Koalisi Retak, Netanyahu Ditinggal Sekutunya di Parlemen

Jakarta, CNBC Indonesia - Perdana Menteri Israel Benjamin Netanyahu menghadapi guncangan politik besar setelah partai ultra-Ortodoks United Torah Judaism (UTJ) menyatakan keluar dari koalisi pemerintahan.
Melansir Associated Press (AP News) pada Rabu (16/7/2025), langkah UTJ ini menjadi pukulan telak yang bisa membuka jalan menuju keruntuhan pemerintahan Netanyahu dan berpotensi mempersulit proses gencatan senjata di Gaza.
UTJ menarik dukungan akibat ketidaksepakatan soal rancangan undang-undang yang akan mengakhiri pengecualian wajib militer bagi siswa sekolah agama. Padahal, wajib militer merupakan kewajiban hampir semua warga Yahudi Israel.
"Ancaman terhadap pemerintah tampak lebih serius dari sebelumnya," ujar Shuki Friedman, Wakil Presiden Jewish People Policy Institute di Yerusalem.
Dengan keluarnya UTJ, koalisi Netanyahu kini hanya menguasai 61 dari 120 kursi di Knesset. Ketimpangan ini membuat Netanyahu semakin tergantung pada partai-partai sayap kanan yang menolak kompromi, khususnya terkait perdamaian dengan Hamas.
Jika partai ultra-Ortodoks lain juga hengkang, Netanyahu bisa kehilangan mayoritas dan menghadapi pemerintahan minoritas yang nyaris tidak bisa bergerak.
Sementara itu, terkait pemilu dini, secara prosedural, oposisi belum bisa mengajukan mosi pembubaran parlemen hingga akhir tahun. Namun, jika koalisi terus melemah dan tekanan publik meningkat, Netanyahu bisa memutuskan mempercepat pemilu dari jadwal semula Oktober 2026.
Di tengah tekanan politik, kasus hukum, dan ketegangan militer, posisi Netanyahu kini semakin terjepit. Jika ia gagal menjaga keseimbangan antara tuntutan koalisi dan tekanan internasional, jalan menuju pemilu dini bisa menjadi tak terhindarkan.
Guncangan di Tengah Tekanan Gencatan Senjata
Perpecahan ini terjadi di tengah negosiasi gencatan senjata dengan Hamas. AS di bawah pemerintahan Trump terus menekan Israel untuk mengakhiri perang yang telah berlangsung lebih dari satu setengah tahun.

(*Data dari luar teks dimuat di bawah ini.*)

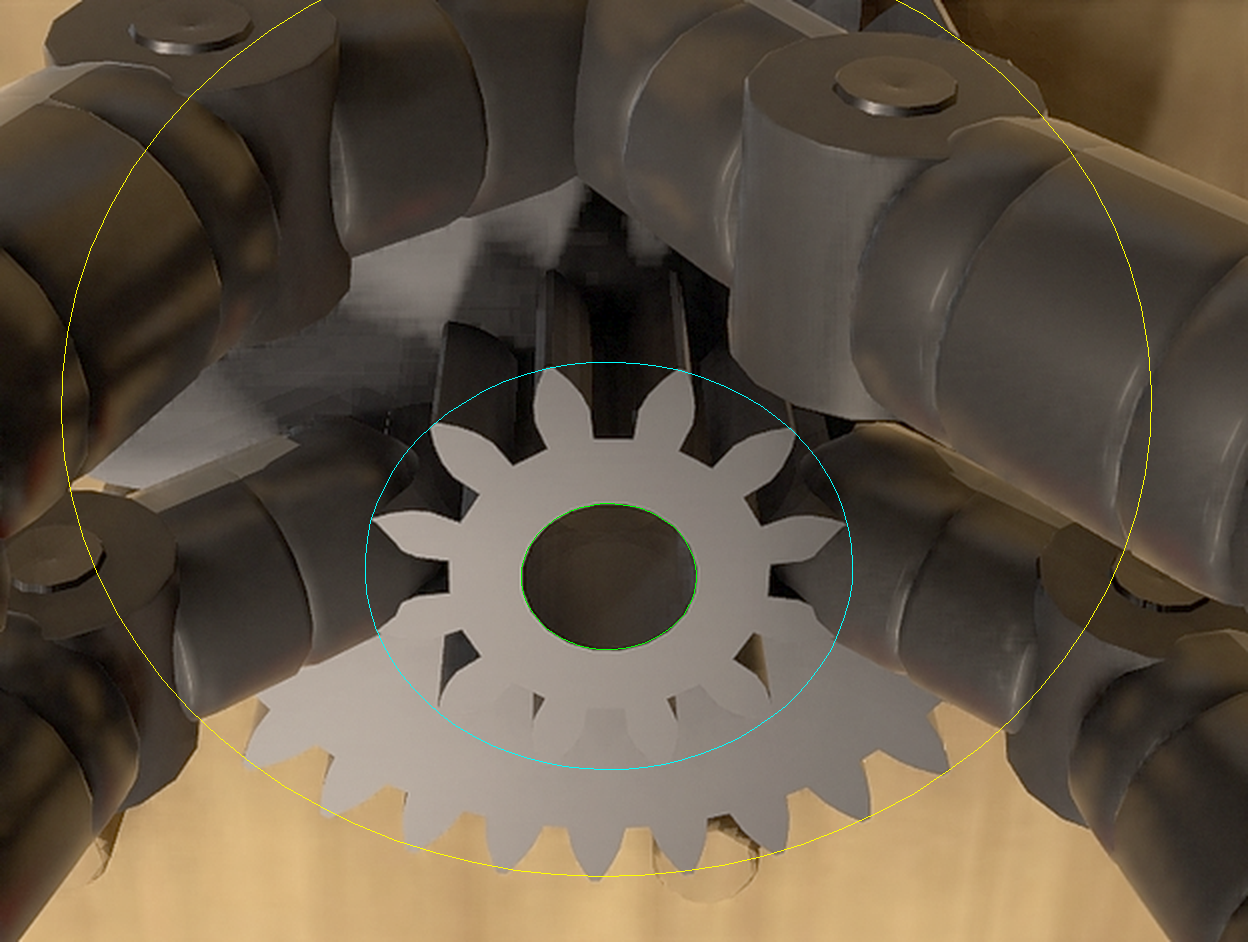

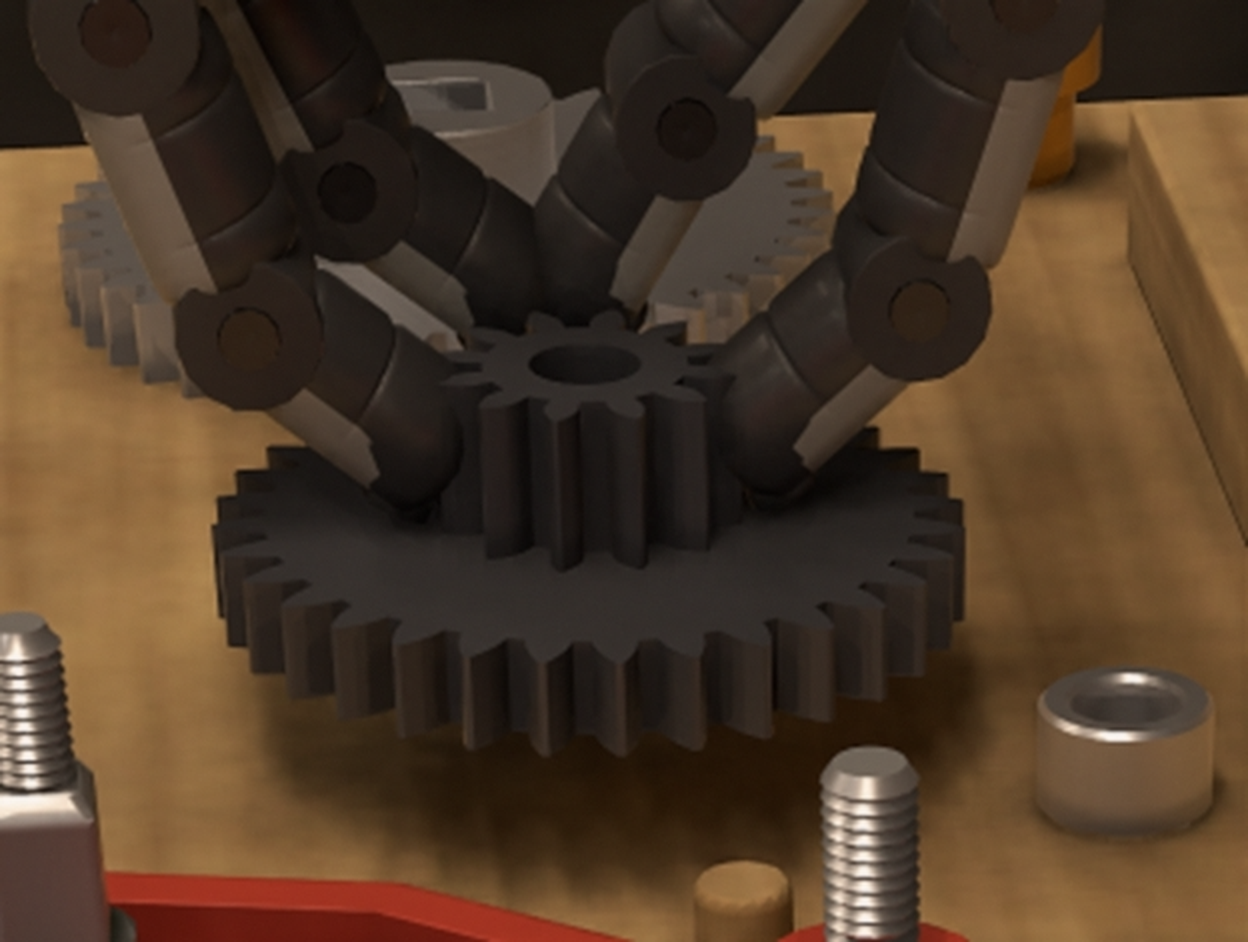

Namun, sekutu garis keras Netanyahu menuntut perang dilanjutkan hingga Hamas dihancurkan.
Gayil Talshir, analis politik Universitas Ibrani Yerusalem, menyebut Netanyahu kemungkinan akan menggunakan masa gencatan senjata sementara, yang diajukan selama 60 hari, untuk mengalihkan fokus publik dan memperbaiki citra politiknya.
"Netanyahu mungkin akan memanfaatkan waktu ini untuk mendorong kesepakatan normalisasi dengan negara-negara Arab, sebagai amunisi elektoral," jelasnya.